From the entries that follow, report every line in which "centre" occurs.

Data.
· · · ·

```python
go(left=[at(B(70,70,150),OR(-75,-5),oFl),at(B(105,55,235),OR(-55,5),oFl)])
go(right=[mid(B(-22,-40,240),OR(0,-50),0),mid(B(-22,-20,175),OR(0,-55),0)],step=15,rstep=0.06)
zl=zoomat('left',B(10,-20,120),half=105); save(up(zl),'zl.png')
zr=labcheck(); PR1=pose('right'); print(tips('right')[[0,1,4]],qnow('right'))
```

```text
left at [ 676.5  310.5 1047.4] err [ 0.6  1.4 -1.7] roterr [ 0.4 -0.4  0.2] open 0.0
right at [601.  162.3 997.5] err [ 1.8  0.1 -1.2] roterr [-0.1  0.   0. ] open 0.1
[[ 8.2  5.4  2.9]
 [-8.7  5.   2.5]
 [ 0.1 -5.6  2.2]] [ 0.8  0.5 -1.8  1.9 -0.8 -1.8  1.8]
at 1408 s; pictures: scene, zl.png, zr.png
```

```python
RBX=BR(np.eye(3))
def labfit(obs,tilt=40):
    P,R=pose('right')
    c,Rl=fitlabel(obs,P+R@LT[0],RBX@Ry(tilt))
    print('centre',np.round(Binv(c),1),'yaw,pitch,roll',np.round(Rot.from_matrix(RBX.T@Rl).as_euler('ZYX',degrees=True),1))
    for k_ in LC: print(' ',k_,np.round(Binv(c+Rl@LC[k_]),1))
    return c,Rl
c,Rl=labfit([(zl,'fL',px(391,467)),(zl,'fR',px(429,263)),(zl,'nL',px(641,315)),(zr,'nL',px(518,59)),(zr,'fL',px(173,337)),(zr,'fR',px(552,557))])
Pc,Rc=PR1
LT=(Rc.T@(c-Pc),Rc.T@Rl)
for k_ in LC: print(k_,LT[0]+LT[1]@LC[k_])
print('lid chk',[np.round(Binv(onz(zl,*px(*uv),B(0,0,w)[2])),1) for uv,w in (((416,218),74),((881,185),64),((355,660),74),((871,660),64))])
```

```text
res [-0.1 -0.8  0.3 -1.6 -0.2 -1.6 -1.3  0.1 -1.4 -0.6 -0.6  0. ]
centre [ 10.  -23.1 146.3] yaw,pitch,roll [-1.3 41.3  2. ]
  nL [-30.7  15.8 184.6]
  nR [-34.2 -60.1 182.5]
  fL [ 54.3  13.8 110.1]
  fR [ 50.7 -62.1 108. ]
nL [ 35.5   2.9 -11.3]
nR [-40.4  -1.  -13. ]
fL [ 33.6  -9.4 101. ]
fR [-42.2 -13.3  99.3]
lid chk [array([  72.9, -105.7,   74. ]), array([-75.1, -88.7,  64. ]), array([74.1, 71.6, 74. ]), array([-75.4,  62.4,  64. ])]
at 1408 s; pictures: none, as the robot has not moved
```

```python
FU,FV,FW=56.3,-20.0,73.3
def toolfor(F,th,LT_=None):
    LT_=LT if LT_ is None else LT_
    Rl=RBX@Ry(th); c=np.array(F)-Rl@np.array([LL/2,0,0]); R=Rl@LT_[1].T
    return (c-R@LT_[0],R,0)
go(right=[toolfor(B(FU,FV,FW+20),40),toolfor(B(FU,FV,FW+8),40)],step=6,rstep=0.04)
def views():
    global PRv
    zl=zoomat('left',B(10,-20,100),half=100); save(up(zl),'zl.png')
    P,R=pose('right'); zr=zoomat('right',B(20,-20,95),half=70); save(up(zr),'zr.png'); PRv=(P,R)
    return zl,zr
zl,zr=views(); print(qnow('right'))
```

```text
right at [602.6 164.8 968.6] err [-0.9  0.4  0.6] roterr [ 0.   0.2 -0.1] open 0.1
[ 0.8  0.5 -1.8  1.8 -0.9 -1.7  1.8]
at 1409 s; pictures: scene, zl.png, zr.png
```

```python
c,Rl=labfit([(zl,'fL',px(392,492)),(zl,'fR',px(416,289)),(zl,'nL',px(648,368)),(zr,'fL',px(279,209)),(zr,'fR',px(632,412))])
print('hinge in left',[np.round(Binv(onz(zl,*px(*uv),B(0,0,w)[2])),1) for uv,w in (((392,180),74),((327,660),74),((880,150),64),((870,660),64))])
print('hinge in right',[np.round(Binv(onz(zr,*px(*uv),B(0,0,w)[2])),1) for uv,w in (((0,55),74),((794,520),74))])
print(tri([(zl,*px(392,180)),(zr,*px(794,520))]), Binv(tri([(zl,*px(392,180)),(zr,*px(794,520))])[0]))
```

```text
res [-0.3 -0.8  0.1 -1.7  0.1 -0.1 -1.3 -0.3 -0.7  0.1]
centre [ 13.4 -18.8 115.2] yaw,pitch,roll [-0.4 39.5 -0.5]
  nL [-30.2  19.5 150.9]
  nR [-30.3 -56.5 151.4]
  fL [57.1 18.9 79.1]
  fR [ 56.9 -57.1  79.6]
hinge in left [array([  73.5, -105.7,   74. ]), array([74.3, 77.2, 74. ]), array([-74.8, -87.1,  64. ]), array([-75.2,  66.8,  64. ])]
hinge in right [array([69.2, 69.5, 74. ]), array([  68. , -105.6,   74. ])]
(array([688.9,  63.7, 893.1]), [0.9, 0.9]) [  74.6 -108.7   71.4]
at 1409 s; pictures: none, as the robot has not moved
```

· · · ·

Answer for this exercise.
    print('centre',np.round(Binv(c),1),'yaw,pitch,roll',np.round(Rot.from_matrix(RBX.T@Rl).as_euler('ZYX',degrees=True),1))
centre [ 10.  -23.1 146.3] yaw,pitch,roll [-1.3 41.3  2. ]
centre [ 13.4 -18.8 115.2] yaw,pitch,roll [-0.4 39.5 -0.5]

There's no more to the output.